Upon searching for some help, coping with the loss of my dog, I came across this site. After reading about how many wonderful companions have come and gone, I have to share the story of my wonderful dog, Redd.

I am 25 years old now. Redd was about fifteen years old when he passed. I've spent most of my life knowing that this long haired ball of love would be waiting for me when I came home, came up to me wanting pets, and despite being around 60 pounds or more, he believed he was a lap dog.

He originally came by my aunt's house as a skinny puppy, about 6-7 months old, with a tattered rope around his neck. He had run away from an abusive situation, and got some food and shelter at my aunt's home. She, however, had several dogs at the time, and didn't want to take another one in. So she brought him over to my house. We already had one dog, a sweet girl named Barbecue, so my dad wasn't sure about taking on another. However, this dog and Bar were instant best friends, so in a sense, he adopted us. In my family, our animals have always adopted us first. When you live out in the country, this can happen often.

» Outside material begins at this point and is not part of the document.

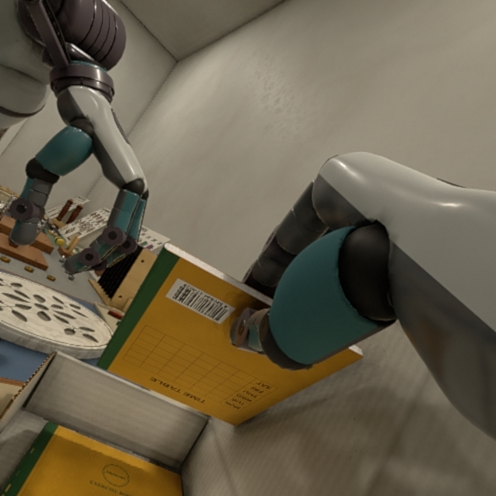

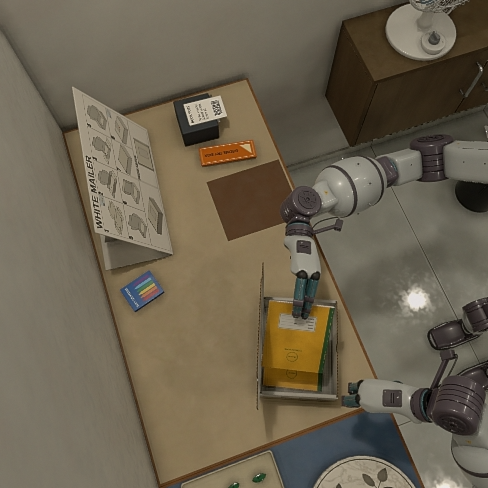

Since he came from an abusive situation, my aunt and uncle were calling him Lucky. He was very lucky to find them, and very lucky to find us, and we were lucky to have him. I however, admired his unique red coat of fur, and I started calling him Redd. I added the extra D on there to make him unique. Eventually, the name stuck harder than Lucky. This was around late 1997.

Redd was one of the most playful and sweetest dogs ever - he wouldn't harm anyone. Hardly ever growled and/or barked. He would play rough, many a time I would have dirty clothes and scratched up arms from wrestling with my Wondermutt (one of the many nicknames he earned over the years). He would come up to you and lay his head on your lap wanting pets, but if you stopped, he would paw at you until you resumed. If he got too excited, you would suddenly find a dog in your lap. He would work hard to kill bumblebees that were flying in my garden - he would bite them once, and then paw at them until they stopped moving, and then eat them. It was quite humorous, and a lot of work for a little snack.

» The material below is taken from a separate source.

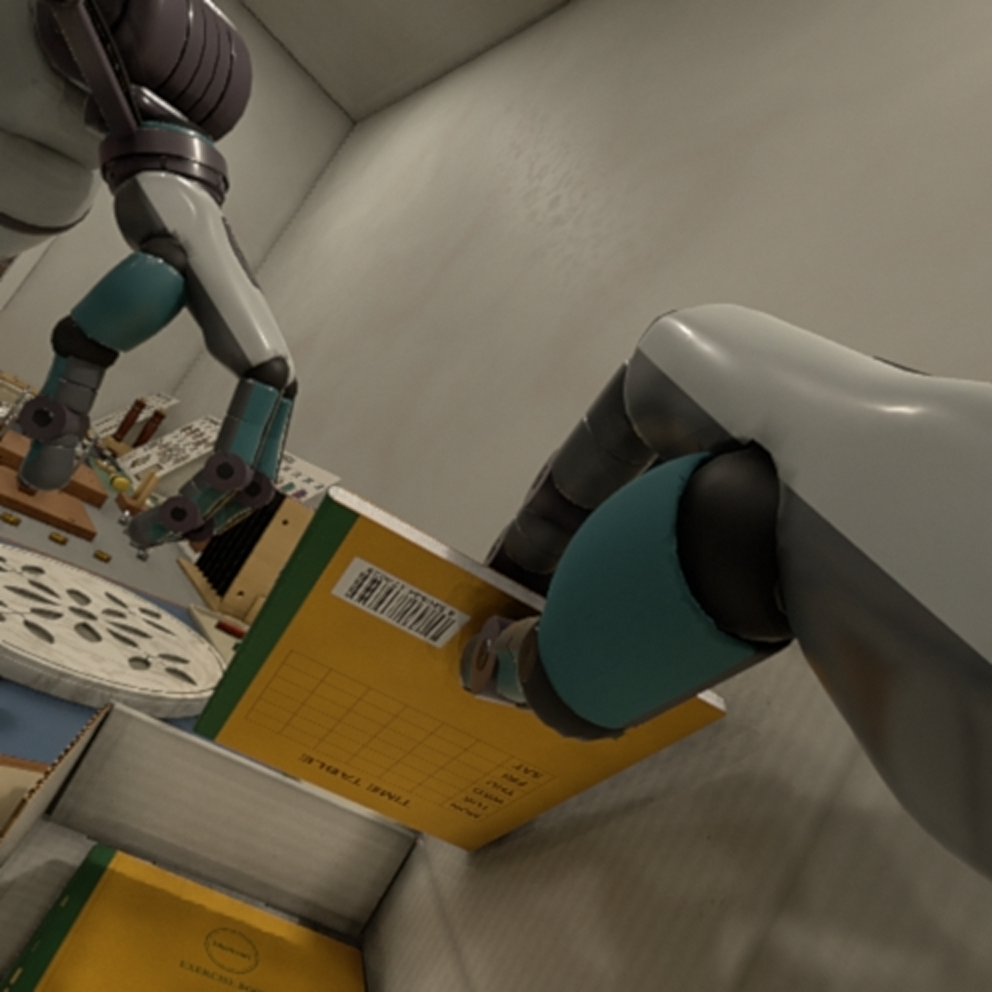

I had him for several years, I grew up having this dog by my side. In 2003, they both had a bad case of heartworms, and Redd pushed through the treatment, but Bar did not live through it. My mother passed away in 2004 to cancer, which appears to be something of a curse in my family. I graduated high school in 2005 and moved on to college. Redd stayed behind and lived with my dad. I visited just about every weekend, as I was only an hour away from home, and he was always happy to see me. My dad fell ill in 2007, and, unfortunately passed away. After then, I took Redd and brought him with me to my home.

He stayed and lived with us since, we even adopted a sweet black lab mix, Bella, and they became best friends. Once again, Redd had a smaller playmate, and they wrestled, groomed each other. It seemed odd to see the senior Redd wrestle with the much younger and smaller Bella, but it was a site to behold.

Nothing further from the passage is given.